A simple edible garden is elevated in design through the use of two L-shaped redwood planter beds surrounding a natural basalt stone water feature that sits atop black Mexican pebbles. Ideal for small spaces or young families with children, this edible garden is designed on a single level with easy accessibility.

The design features palomino rock walkways bordered with interlocking concrete paver stones and incorporates a small row of culinary lavender planted around a large “high desert” boulder for added interest. Additionally, three dwarf citrus trees are included in the far south corner of the space.

The raised planter beds are 18 inches in height and approximately four feet in width by eight feet by 10 feet in length. They are constructed of 2-by-12 redwood on the vertical face, 4-by-4 posts set into the ground and finished with a 2-by-6 redwood cap. Gopher netting barrier is placed at the bottom of the raised beds to help prevent access by pesky pests and the beds are filled with an organic compost blend. Remember that compaction is key—fill your beds with four to six inches of soil, compact and repeat.

This edible garden design is cost effective, perfect for the DIY-inclined, low maintenance and easily adaptable to any landscape or hardscape you may already have in place.
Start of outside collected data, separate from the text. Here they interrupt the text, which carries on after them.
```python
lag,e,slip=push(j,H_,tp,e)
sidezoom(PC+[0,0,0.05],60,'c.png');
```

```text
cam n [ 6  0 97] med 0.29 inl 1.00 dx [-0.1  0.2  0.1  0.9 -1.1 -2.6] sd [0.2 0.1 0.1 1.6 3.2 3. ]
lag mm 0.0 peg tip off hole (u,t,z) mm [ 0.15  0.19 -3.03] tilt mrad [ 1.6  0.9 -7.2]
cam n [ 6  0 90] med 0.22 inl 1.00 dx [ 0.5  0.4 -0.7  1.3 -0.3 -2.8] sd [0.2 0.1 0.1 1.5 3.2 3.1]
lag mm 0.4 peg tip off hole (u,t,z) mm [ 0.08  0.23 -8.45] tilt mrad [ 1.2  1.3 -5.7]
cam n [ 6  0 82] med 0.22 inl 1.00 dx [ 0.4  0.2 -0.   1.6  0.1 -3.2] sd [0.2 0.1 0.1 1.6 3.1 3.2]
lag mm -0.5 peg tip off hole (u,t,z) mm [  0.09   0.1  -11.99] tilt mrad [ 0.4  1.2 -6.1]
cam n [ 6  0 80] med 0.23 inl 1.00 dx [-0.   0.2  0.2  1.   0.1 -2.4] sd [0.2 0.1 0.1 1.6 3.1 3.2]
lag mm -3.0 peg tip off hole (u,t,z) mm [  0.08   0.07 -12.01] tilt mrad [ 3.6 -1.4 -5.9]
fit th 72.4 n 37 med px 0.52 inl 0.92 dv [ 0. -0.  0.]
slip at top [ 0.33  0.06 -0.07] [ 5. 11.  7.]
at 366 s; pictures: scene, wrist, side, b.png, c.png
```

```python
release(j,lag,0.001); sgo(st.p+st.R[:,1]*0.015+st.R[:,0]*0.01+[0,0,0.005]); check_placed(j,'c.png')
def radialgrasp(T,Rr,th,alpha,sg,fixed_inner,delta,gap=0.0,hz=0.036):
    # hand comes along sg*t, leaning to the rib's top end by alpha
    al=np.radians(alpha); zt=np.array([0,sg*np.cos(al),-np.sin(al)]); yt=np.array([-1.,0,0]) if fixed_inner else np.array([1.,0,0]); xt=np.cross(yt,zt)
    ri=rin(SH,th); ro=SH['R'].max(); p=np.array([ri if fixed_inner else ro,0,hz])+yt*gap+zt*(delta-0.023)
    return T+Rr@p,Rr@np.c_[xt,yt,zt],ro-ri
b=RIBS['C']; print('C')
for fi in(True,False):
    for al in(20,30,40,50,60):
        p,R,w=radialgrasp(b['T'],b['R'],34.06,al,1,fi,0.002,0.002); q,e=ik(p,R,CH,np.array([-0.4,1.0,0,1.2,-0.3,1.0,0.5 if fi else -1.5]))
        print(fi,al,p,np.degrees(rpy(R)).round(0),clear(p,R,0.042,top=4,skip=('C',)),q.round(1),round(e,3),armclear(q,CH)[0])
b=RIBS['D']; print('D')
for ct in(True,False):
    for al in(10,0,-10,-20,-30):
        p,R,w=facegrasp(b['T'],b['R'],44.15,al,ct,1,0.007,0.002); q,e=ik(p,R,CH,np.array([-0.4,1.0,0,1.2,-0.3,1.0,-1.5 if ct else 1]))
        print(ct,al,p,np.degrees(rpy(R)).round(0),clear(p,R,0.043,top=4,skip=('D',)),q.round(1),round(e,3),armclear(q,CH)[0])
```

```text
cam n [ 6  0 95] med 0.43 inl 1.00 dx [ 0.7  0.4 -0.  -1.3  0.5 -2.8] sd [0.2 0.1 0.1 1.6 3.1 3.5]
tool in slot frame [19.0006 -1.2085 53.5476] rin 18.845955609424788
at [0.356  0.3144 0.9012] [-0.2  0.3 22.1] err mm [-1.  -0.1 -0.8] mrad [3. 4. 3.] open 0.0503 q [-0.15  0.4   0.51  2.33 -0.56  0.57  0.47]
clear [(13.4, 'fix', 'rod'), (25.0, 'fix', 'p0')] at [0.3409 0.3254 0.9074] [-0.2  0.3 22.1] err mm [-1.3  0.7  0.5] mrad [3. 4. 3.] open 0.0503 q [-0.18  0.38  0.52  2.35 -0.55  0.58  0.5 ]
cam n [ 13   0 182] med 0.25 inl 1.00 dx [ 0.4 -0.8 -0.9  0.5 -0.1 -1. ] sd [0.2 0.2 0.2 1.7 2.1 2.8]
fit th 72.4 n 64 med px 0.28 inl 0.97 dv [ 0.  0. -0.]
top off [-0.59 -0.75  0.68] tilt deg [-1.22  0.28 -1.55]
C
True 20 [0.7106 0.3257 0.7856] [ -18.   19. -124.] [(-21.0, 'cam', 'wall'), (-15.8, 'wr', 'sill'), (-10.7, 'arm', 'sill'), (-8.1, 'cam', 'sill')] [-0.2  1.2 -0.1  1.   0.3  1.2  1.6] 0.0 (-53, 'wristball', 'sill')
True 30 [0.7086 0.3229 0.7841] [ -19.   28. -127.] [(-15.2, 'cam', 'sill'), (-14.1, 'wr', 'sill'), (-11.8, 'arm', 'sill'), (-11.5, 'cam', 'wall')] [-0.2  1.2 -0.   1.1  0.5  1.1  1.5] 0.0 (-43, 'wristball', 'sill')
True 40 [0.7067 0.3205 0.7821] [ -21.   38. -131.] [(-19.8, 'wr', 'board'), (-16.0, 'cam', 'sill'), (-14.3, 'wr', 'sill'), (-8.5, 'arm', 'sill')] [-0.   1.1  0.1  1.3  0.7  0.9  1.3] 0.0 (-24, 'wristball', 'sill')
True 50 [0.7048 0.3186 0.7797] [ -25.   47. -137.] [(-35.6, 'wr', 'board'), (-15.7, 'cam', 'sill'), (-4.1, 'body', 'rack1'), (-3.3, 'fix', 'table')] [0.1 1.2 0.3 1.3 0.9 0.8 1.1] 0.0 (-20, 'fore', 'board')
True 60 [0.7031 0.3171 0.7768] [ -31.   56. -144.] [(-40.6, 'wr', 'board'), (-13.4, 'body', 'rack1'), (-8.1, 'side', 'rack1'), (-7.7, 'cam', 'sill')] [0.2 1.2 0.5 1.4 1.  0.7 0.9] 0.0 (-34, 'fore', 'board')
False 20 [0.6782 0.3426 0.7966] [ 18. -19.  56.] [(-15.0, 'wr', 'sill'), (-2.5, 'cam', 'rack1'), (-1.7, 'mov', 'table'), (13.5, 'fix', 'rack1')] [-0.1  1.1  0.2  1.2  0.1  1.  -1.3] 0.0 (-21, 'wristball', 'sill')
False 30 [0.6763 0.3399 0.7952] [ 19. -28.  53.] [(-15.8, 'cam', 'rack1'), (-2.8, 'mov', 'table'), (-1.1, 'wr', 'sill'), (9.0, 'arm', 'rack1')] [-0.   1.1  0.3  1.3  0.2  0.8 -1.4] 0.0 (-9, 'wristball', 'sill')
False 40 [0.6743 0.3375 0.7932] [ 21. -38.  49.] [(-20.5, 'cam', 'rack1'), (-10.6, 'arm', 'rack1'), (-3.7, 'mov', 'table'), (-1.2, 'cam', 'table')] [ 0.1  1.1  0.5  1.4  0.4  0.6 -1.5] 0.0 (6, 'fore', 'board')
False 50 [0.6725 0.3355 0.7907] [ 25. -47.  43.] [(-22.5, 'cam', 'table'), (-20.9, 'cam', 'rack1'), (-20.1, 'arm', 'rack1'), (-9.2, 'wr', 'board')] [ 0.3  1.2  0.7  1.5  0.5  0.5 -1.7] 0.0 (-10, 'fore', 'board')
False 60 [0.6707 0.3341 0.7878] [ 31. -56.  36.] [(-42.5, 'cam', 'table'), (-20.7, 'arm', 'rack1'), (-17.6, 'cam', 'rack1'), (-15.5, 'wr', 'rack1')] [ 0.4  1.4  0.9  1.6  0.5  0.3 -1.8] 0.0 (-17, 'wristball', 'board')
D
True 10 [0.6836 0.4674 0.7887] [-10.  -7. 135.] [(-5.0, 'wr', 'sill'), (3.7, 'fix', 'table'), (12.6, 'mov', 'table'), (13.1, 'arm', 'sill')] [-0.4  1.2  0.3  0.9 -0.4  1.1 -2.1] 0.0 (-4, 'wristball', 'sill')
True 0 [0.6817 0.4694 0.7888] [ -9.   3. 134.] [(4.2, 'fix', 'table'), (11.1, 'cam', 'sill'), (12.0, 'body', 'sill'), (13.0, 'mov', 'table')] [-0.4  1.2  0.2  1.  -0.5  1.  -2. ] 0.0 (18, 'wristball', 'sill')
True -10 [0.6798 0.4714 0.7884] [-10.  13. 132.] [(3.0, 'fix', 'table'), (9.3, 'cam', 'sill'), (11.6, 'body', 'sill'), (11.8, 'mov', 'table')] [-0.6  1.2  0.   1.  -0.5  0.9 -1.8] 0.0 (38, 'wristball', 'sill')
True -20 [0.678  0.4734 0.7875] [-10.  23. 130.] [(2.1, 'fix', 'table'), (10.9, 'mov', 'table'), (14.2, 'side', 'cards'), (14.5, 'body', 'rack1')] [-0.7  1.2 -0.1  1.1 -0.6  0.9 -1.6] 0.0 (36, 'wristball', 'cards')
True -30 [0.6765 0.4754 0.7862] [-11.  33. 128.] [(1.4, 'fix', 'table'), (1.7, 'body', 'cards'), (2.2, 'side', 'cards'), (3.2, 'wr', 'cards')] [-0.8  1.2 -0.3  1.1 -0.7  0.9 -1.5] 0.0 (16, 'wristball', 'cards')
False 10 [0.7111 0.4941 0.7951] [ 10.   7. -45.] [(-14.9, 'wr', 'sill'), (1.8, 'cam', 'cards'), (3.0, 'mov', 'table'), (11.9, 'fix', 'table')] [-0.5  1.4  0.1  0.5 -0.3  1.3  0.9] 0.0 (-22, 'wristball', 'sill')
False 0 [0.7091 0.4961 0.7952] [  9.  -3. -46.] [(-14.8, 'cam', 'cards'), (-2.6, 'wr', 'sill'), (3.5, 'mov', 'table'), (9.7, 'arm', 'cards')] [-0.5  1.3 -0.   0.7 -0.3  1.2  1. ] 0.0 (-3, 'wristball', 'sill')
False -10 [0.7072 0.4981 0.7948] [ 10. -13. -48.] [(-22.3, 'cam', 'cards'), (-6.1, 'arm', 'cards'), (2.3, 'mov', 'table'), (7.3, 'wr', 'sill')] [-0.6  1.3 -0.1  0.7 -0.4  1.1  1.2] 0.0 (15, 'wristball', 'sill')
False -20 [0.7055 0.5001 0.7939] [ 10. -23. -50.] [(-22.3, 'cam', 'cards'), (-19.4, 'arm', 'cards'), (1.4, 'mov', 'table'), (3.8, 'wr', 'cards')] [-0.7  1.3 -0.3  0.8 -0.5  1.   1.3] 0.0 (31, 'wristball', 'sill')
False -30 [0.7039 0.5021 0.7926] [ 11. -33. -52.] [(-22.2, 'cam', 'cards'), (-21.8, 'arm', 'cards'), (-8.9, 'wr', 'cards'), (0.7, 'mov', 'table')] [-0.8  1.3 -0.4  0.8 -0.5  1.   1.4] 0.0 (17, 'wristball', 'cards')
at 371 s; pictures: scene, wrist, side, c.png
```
edible garden alternative design layout
Design by Addison Landscape, Inc.

Edible Garden Design #2

The ultimate design bringing the edible lifestyle full circle—a single location where edibles can be cultivated, prepared and enjoyed.

This edible garden design features a built-in barbecue island/cooking suite on the main patio extending from the residence. Next to the outdoor cooking suite is a large reclaimed-wood pergola, which acts as the main entertaining and dining space, providing cover for the 10-person, family-style dining table beneath.

But what makes this dining space unique is that it is, within itself, an edible garden. The pergola features built-in raised vegetable corner planters constructed using the same stone veneer used on the outdoor cooking suite.

There is a formality to this design, with the angular shapes and compact, raised vegetable planters. Additionally, this pergola acts as the main growing structure for vine edibles, such as espaliered table grapes, growing up the six- by six-inch posts. To provide intimacy, this dining area is bordered with opposing rows of citrus trees, positioned slightly offset for visual interest.

Design elements in this space also include a calming water feature and additional herb planters positioned against the residence. For this specific design, an interlocking concrete paver patio is suggested, offering a solid yet elegant foundation. Extending beyond the dining and raised bed area is a formal, semi-circular bed of culinary row lavender. This completes the patio area. This edible garden design then continues beyond the patio area, providing additional row ornamental edibles and a thyme ground cover.